At the same time, winter tourism, which had started to develop in the mid-1700s with the arrival of the British aristocracy, gathered ground. Even though it took at least two weeks to reach Nice from Calais, by 1787 there were enough Brits wintering here to support a casino, an English theatre, an estate agent and a newspaper. In 1830, when a frost killed all the orange trees, the English community raised funds to give the unemployed jobs: building a seafront promenade along the Baie des Anges known to this day as the Promenade des Anglais.
The latter part of the 19th century and the run up to the First World War was Nice’s heyday, to which the prolific and luxurious belle époque residences attest. It really was the playground of the rich and famous.
The early 20th century was deeply marked by the First World War and the Rural Exodus. Although southern France saw no action in WWI, soldiers were conscripted from the region and many lives were lost. In the 1920s the region once more became a mecca for artists and writers (including Ernest Hemingway, F Scott Fitzgerald, Aldous Huxley and Thomas Mann). The luxurious Train Bleu made its first run from Calais, via Paris, to the Côte d’Azur in 1922.

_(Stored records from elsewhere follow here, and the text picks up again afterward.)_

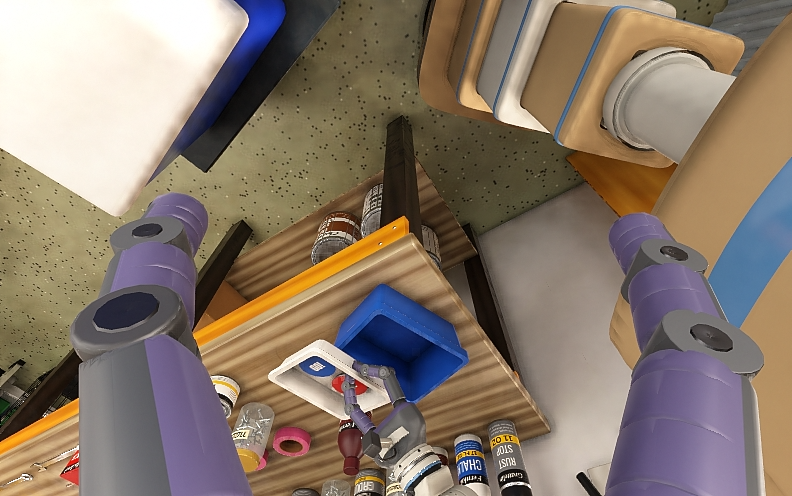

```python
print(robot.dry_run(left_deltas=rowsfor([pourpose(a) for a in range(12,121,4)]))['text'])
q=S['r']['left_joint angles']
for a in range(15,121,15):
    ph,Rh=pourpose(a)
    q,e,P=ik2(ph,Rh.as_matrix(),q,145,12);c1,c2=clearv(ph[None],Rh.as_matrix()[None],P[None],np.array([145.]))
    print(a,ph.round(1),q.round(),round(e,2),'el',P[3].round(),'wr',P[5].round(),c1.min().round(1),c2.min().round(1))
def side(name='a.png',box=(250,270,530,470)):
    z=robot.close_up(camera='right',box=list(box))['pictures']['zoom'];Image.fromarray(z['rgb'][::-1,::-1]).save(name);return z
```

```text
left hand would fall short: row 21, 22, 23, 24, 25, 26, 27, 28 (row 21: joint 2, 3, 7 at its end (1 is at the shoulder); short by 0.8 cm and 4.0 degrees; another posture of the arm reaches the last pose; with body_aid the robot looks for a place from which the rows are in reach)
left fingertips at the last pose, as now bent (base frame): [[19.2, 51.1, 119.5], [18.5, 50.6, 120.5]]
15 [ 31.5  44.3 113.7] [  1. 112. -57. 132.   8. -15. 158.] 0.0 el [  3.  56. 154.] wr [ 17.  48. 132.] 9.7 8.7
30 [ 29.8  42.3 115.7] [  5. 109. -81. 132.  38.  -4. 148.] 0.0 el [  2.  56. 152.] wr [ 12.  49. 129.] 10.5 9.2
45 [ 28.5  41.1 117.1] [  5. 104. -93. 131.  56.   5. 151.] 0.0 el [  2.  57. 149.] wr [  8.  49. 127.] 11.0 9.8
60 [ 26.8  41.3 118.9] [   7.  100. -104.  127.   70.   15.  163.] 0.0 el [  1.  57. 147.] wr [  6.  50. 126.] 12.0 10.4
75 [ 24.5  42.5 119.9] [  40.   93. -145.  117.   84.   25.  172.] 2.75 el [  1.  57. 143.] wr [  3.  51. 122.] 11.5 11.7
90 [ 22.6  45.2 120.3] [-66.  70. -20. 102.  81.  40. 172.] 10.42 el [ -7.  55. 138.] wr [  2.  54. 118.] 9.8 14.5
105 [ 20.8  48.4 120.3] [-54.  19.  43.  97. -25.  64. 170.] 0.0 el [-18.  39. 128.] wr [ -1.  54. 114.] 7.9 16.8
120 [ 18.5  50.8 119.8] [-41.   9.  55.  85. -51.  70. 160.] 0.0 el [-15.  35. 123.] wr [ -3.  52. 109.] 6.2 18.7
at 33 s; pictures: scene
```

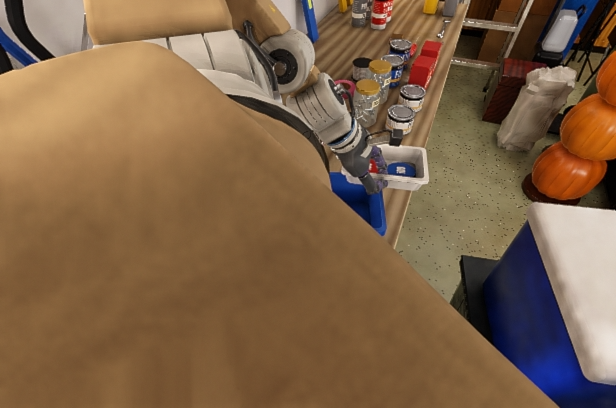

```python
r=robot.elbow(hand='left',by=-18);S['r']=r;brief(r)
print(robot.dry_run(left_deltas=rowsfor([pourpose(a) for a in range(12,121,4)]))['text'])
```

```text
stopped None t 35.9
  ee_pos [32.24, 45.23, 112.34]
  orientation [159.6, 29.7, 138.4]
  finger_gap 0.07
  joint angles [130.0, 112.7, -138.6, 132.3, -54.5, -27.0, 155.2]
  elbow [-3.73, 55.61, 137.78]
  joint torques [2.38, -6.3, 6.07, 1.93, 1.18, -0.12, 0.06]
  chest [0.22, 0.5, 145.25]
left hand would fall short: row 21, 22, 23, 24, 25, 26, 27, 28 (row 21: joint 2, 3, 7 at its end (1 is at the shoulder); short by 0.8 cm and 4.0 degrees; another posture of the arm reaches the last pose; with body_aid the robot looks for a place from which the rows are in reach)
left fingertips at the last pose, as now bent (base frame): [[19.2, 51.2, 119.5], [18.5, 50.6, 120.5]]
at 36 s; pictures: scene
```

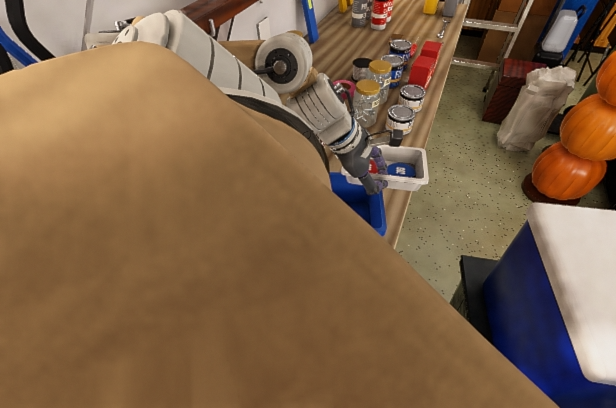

Nice was included in the ‘free’ Vichy France zone during the first part of WWII, and became a safe haven from war-torn occupied France. Vichy France was invaded by Nazi Germany in November 1942, and Nice was occupied by the Italians. Allied forces landed on the Côte d’Azur in August 1944, and the region was liberated. It didn’t take Nice long to bounce back, and the bohemian jet set soon returned. The resort is now an all year round holiday spot and tourism is a vital and fundamental part of the local economy, a fact borne out by the airport (the second largest in France), and the vast array of hotels, holiday homes and yachts.